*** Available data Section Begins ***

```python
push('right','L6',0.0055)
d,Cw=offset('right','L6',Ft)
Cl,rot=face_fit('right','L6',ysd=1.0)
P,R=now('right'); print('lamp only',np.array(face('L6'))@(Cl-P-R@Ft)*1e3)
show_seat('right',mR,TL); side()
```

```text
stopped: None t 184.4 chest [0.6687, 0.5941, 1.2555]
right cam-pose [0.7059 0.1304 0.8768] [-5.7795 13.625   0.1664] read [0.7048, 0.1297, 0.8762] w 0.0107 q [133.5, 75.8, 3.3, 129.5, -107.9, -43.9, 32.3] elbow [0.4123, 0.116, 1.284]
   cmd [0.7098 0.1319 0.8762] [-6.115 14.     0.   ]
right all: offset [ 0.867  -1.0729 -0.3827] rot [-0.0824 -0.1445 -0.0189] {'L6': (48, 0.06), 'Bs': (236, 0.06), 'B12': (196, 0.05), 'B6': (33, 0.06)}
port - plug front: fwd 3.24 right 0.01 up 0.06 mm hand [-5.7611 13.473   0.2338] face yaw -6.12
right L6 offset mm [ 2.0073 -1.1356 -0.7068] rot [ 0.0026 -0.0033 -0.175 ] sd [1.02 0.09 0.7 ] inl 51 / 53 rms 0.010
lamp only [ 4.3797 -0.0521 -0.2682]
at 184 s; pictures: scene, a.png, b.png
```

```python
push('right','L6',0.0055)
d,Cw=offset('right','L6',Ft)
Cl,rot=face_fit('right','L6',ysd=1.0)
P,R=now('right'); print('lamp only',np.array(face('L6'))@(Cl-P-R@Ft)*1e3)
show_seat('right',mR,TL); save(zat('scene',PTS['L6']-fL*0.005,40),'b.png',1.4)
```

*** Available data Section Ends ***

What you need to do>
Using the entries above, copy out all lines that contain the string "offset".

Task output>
d,Cw=offset('right','L6',Ft)
right all: offset [ 0.867  -1.0729 -0.3827] rot [-0.0824 -0.1445 -0.0189] {'L6': (48, 0.06), 'Bs': (236, 0.06), 'B12': (196, 0.05), 'B6': (33, 0.06)}
right L6 offset mm [ 2.0073 -1.1356 -0.7068] rot [ 0.0026 -0.0033 -0.175 ] sd [1.02 0.09 0.7 ] inl 51 / 53 rms 0.010
d,Cw=offset('right','L6',Ft)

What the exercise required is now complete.